Gilder: You mean the book where the cover shows Gates standing in the middle of the road earnestly trying to persuade everybody that he is not going to miss the bus! [Laughs]

The Herring: Or he's gonna be the bus.

Gilder: Right! I actually think that Microsoft is going to figure a lot out and contribute to the triumph of the Internet model. But this new model means that Microsoft will be less menacing and won't be able to control and dominate the computer industry. As a result, Microsoft may never exceed its peak market capitalization of $60+ billion when the stock was trading at $109 per share, with a P/E of 38, or something like that. But I was very impressed with Gates' performance with Java and shifting MSN to a Net-based publishing community. Compare that to IBM!

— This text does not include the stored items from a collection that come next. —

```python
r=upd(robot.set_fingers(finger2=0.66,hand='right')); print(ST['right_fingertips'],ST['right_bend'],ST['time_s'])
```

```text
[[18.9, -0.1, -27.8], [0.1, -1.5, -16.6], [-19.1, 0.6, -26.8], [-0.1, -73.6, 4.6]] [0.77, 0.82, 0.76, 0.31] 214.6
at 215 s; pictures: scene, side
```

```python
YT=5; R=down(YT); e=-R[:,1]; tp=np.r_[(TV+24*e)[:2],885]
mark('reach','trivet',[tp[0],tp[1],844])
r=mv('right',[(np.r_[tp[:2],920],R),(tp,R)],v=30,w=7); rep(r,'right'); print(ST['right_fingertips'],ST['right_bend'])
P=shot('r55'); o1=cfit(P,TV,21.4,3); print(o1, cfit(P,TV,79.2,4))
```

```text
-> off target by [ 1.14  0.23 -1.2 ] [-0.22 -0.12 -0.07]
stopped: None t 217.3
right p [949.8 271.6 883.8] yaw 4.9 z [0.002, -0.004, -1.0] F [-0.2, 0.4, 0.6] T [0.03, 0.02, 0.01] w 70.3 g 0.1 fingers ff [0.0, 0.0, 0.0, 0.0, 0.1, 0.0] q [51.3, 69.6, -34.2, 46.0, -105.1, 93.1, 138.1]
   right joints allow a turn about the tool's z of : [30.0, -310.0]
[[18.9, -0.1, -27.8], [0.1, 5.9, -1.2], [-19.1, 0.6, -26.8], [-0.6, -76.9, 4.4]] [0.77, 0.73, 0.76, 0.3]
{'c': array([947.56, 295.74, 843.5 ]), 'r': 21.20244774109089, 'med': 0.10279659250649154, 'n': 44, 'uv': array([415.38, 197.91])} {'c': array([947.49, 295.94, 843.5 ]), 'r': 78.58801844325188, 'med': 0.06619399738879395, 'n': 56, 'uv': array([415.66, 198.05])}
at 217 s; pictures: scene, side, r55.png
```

The Herring: What do you mean?

Gilder: IBM couldn't even get rid of OS/2. It just had too much NIH [not invented here] to get rid of OS/2 and embrace the Mac operating system. If IBM had done that, it would have changed the whole industry, and it would have been a perfectly appropriate strategy for both IBM and Apple. But they were just too obtuse to do that! And now IBM thinks it is so smart because it has a whole division devoted to the Internet! Well, like Bill Gates told me, his whole company is now devoted to the Internet.

The Herring: What about IBM's acquisition of Lotus?

Gilder: IBM was paying $3.8 billion for Lotus when at the time it could have bought the whole Internet for that much!